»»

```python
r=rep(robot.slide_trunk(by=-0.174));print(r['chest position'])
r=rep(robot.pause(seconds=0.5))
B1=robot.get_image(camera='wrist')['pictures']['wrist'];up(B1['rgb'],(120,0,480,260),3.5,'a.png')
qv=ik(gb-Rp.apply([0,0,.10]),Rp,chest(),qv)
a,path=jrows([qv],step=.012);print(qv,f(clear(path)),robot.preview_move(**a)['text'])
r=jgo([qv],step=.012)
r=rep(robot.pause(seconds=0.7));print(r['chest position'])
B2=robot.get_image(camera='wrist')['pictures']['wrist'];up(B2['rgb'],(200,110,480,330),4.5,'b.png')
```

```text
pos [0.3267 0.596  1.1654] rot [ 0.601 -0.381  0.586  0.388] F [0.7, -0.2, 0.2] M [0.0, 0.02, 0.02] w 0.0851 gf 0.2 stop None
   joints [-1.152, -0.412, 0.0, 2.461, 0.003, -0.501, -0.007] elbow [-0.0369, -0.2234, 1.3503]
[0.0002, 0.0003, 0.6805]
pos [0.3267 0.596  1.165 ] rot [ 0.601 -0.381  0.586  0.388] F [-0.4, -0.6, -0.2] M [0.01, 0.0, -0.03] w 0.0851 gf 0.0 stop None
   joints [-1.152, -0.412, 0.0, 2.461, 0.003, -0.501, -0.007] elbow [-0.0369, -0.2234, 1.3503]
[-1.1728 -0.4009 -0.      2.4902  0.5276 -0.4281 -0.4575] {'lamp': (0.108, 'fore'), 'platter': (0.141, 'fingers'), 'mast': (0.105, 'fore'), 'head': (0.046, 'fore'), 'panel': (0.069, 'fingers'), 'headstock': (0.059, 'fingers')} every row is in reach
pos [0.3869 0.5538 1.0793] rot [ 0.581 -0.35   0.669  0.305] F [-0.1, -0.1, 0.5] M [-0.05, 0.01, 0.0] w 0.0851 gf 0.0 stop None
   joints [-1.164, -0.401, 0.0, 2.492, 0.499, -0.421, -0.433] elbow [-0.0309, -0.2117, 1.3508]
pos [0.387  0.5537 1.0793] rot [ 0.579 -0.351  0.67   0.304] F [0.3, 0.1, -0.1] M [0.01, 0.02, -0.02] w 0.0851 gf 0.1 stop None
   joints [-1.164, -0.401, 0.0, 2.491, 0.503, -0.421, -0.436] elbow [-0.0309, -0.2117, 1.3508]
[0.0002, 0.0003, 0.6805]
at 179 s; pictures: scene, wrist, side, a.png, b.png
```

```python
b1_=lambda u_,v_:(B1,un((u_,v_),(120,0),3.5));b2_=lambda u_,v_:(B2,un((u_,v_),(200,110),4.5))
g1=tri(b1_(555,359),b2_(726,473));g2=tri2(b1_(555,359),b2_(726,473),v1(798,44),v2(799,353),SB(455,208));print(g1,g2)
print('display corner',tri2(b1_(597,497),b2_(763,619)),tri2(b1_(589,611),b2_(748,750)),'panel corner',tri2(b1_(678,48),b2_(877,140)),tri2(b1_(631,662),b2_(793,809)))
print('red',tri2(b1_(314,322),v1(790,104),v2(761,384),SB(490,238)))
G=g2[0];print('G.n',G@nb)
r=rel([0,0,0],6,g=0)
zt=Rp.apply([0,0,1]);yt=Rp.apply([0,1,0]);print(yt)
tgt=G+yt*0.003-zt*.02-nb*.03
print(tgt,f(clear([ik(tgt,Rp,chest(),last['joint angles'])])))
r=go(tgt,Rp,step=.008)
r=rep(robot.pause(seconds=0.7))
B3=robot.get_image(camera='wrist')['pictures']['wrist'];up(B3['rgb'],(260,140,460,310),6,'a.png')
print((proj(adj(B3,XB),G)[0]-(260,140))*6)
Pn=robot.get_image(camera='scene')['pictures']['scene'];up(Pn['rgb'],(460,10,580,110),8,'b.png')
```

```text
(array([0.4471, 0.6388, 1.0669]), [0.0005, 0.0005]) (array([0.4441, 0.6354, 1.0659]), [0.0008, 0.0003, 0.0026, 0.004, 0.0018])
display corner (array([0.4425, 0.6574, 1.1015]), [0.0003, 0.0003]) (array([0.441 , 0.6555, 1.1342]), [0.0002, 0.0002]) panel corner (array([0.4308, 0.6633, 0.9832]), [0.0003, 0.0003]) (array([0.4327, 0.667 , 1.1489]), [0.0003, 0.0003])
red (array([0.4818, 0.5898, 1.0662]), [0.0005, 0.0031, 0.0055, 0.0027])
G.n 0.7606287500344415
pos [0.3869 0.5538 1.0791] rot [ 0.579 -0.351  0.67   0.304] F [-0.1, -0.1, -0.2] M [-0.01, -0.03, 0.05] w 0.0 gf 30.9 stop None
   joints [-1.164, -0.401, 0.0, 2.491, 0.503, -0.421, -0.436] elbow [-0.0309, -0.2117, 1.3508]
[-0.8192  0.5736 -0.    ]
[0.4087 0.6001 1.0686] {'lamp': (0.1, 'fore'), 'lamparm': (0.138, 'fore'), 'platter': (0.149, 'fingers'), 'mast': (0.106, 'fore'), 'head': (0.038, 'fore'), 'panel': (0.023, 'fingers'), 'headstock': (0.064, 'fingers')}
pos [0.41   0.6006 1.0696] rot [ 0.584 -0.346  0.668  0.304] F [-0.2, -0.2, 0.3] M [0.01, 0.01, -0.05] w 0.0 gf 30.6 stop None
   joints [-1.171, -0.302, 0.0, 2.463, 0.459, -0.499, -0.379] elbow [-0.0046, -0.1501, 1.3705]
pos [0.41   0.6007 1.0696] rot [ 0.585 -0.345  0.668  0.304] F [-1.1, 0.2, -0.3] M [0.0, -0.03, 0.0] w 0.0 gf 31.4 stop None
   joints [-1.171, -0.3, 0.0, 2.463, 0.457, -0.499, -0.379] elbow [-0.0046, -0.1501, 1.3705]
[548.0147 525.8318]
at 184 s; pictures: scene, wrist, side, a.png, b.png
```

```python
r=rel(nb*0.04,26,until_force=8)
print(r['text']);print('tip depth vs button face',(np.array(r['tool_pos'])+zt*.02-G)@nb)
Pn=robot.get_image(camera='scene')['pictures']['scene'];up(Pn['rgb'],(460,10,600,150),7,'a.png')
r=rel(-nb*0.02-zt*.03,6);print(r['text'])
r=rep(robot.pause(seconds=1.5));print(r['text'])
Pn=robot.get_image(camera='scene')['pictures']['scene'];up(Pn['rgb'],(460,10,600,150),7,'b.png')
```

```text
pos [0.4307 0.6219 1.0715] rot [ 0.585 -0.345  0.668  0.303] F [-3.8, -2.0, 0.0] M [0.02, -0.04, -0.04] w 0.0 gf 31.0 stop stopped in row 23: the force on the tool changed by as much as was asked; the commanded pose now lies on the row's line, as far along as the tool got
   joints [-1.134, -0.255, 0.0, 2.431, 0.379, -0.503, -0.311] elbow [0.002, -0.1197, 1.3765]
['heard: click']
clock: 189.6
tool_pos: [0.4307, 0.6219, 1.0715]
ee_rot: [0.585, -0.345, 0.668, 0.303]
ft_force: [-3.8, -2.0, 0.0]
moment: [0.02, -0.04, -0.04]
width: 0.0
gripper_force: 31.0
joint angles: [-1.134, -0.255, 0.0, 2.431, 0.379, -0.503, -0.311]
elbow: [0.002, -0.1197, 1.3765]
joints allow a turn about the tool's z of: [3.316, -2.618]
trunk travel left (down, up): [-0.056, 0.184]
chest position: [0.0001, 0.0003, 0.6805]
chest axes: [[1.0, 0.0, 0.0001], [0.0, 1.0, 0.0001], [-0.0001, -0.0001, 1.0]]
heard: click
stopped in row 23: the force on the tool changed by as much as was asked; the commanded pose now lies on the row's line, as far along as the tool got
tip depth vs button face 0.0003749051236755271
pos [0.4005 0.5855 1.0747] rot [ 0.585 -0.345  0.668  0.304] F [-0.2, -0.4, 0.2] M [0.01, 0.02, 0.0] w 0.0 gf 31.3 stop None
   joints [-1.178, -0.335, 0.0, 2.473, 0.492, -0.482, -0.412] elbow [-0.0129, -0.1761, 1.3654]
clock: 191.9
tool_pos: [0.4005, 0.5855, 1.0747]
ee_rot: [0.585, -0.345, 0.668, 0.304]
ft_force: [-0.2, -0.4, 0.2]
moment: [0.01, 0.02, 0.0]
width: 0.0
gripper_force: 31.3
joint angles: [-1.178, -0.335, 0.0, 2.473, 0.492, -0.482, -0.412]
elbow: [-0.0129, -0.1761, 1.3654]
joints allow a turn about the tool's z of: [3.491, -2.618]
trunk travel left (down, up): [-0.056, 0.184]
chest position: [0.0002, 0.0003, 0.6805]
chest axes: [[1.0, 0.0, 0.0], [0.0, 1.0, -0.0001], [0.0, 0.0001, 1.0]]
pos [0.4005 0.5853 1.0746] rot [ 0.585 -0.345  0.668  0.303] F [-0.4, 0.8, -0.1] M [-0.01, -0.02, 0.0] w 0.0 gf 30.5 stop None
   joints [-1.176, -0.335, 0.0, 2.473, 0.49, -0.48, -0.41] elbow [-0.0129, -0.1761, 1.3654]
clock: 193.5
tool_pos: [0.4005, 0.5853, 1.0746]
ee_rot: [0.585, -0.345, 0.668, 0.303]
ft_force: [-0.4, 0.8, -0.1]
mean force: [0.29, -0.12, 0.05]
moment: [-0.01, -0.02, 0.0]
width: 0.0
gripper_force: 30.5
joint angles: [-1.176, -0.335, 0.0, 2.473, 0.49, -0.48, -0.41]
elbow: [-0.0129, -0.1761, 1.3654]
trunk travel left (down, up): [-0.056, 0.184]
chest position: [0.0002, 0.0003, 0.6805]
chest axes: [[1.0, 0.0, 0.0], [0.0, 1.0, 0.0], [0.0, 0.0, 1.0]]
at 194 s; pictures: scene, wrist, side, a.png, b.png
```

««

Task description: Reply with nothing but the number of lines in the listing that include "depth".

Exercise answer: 2